Może to być jednak trudne, ponieważ jak zwrócił uwagę kierownik reprezentacji Norwegii Clas Brede Brathen: Halvor jak się okazało jest jednak tylko człowiekiem, popełnia błędy i nie ma, jak się wydawało nam wcześniej, nerwów ze stali.
Trener norweskich skoczków Alexander Stoeckl stwierdził z kolei, że skocznia normalna wyraźnie nie pasuje jego podopiecznemu. Popełnia błędy psujące skoki, a na tego rodzaju obiekcie marginesy są bardzo małe. To na dużych skoczniach Halvor świetnie się czuje i już pokazał, że umie dobrze latać i wygrywać - podkreślił.
Już nie mogę się doczekać konkursu w piątek i powrotu do wielkiego latania - przyznał Granerud na antenie kanału telewizji NRK.
Rodzimi fachowcy nie wierzą w Graneruda
Pomimo że Norwegia zajęła drugie miejsce w konkursie mieszanym w niedzielę, to norwescy dziennikarze zauważyli zły nastrój Graneruda.
Widać było, że srebro to dla niego porażka, chociaż starał się mieć dobrą minę - skomentowała agencja NTB, a eksperci NRK zauważyli że „tym medalem był wyraźnie sfrustrowany”.
Wiem, że mogliśmy wygrać, ale moje skoki nie były najlepsze, więc jak tu cieszyć się z drugiego miejsca - powiedział skoczek przed kamerą stacji.

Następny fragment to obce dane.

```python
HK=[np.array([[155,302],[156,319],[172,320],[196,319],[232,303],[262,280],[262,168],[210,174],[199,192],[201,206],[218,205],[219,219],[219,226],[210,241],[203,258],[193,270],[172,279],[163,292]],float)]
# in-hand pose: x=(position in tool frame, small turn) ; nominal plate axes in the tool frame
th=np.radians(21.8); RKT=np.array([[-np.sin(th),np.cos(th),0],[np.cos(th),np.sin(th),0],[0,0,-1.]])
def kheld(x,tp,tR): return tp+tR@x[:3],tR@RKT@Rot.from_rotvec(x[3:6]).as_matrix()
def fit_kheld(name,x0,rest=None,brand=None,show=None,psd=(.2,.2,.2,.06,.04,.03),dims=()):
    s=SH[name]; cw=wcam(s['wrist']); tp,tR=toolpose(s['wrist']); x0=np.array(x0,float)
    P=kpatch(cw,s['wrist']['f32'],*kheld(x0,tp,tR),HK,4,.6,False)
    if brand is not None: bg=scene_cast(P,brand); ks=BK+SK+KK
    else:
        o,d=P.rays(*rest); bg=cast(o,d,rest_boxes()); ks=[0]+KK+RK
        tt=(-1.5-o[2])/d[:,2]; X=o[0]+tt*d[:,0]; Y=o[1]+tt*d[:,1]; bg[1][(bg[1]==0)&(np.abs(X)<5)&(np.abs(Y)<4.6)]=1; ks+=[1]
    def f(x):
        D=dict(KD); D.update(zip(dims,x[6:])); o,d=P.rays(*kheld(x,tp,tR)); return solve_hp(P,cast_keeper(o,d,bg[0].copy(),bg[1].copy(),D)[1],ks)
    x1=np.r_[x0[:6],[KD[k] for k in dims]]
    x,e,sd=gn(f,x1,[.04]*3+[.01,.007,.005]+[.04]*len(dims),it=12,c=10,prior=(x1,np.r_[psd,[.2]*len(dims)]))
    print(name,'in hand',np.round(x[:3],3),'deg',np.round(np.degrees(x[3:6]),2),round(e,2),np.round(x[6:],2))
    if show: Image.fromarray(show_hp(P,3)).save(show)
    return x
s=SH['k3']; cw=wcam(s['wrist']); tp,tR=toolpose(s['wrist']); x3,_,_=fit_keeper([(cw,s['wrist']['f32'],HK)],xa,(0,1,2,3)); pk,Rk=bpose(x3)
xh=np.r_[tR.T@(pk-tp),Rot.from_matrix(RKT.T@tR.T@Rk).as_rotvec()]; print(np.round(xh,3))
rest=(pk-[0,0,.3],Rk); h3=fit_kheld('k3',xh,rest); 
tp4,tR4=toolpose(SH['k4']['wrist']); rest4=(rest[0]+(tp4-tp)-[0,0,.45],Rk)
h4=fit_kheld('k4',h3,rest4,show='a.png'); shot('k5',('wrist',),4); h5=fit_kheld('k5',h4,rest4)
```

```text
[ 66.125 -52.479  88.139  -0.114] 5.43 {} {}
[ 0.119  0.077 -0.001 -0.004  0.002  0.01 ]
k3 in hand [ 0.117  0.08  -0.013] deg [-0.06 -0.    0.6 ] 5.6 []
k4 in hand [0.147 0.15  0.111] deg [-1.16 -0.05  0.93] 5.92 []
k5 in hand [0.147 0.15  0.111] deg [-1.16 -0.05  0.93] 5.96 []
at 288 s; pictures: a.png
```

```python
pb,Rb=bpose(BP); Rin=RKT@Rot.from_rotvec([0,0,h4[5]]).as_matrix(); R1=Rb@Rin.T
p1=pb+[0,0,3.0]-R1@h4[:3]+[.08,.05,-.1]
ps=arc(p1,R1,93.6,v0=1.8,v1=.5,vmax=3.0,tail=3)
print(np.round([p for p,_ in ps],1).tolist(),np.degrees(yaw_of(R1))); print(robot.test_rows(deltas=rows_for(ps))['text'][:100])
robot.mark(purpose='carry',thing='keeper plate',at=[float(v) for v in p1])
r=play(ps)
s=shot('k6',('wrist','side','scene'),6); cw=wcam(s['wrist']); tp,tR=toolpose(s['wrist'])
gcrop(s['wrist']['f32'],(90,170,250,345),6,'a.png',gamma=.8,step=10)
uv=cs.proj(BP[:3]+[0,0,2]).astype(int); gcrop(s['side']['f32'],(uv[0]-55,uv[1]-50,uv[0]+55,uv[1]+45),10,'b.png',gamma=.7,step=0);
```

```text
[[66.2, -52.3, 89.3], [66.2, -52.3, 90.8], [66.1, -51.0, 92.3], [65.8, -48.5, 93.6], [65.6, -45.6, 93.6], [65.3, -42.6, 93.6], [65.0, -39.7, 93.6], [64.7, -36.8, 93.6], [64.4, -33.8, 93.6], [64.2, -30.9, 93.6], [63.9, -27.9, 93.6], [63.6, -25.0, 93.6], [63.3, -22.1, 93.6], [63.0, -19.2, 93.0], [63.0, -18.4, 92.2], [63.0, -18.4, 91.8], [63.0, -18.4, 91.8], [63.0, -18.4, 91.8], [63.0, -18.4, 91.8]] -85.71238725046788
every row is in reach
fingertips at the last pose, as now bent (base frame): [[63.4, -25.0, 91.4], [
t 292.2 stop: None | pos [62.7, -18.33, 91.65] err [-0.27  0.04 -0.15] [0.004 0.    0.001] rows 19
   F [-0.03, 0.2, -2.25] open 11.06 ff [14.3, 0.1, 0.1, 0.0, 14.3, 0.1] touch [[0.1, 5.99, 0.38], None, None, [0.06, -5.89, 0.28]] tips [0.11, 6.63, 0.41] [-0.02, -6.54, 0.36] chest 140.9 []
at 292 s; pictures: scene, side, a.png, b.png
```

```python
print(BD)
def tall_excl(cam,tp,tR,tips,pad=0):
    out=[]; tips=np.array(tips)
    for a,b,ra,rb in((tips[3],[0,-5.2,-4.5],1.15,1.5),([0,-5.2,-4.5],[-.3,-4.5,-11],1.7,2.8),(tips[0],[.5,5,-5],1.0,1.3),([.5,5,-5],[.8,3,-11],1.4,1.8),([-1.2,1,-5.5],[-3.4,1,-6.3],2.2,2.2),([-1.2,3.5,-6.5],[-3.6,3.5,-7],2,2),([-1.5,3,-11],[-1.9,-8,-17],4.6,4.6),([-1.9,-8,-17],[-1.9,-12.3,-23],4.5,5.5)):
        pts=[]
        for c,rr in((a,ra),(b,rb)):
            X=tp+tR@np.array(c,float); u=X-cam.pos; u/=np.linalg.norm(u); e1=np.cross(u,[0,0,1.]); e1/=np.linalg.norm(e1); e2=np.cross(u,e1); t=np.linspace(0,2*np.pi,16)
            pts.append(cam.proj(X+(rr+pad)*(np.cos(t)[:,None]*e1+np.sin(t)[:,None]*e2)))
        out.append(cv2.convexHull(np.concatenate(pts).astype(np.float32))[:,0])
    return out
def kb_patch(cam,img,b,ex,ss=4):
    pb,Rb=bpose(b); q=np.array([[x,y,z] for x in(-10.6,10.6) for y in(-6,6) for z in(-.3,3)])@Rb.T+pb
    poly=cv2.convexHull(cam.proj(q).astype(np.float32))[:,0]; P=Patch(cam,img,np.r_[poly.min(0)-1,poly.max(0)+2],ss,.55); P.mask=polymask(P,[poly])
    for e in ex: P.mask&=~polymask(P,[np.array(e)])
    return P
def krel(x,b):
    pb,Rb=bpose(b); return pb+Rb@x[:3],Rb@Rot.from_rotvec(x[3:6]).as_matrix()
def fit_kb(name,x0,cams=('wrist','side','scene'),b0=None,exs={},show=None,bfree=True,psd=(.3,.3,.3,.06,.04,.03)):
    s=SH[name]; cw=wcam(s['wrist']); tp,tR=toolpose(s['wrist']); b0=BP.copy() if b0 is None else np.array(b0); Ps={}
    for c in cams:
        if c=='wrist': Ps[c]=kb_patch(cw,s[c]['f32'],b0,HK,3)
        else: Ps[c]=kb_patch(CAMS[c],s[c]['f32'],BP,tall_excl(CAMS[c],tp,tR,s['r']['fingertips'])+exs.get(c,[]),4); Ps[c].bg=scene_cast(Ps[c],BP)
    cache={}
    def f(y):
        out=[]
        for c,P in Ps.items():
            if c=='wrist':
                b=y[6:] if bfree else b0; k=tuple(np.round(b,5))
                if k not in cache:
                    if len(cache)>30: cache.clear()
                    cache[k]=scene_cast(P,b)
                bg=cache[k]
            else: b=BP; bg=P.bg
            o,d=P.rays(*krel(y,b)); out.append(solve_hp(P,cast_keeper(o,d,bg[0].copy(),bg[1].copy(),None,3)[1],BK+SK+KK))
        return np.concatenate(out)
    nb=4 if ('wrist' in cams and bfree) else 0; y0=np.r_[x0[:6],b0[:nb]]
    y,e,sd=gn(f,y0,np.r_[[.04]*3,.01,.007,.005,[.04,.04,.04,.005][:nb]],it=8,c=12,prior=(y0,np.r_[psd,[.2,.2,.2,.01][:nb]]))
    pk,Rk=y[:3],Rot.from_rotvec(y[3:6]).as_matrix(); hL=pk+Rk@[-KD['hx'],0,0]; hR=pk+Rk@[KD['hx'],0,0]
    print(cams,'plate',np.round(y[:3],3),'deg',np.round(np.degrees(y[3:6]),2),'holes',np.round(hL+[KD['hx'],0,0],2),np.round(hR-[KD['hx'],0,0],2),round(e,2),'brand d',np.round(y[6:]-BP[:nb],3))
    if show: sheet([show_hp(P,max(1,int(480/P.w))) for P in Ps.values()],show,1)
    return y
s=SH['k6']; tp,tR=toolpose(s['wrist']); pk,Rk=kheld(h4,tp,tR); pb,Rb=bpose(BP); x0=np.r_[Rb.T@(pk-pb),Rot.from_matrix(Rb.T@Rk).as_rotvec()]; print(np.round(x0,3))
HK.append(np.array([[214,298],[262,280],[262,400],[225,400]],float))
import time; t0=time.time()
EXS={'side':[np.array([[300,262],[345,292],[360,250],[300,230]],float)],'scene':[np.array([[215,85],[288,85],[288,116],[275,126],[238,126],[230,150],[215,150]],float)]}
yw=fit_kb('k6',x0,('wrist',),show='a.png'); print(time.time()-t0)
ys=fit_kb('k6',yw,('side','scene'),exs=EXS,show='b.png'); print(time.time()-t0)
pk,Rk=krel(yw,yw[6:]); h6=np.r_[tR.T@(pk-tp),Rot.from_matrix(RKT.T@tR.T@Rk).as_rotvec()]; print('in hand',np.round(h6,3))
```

Zdaniem wielu mediów, powodem słabej dyspozycji lidera Pucharu Świata w tych mistrzostwach może być psychiczna presja i brak doświadczenia, dzięki któremu to dziesięć lat starszy Piotr Żyła zdobył złoty medal na skoczni normalnej.
Zwrócono też uwagę że Granerud, który seryjnie wygrywa w PŚ, "psychicznie pęka” w prestiżowych zawodach, jak Turniej Czterech Skoczni, w którym był czwarty, czy obecnie MŚ. Wielkie imprezy raz na jakiś czas, to nie cotygodniowa rywalizacja w PŚ i na nich sprawdzają się zwykle rutynowani zawodnicy z dużym bagażem doświadczenia - zauważyli dziennikarze.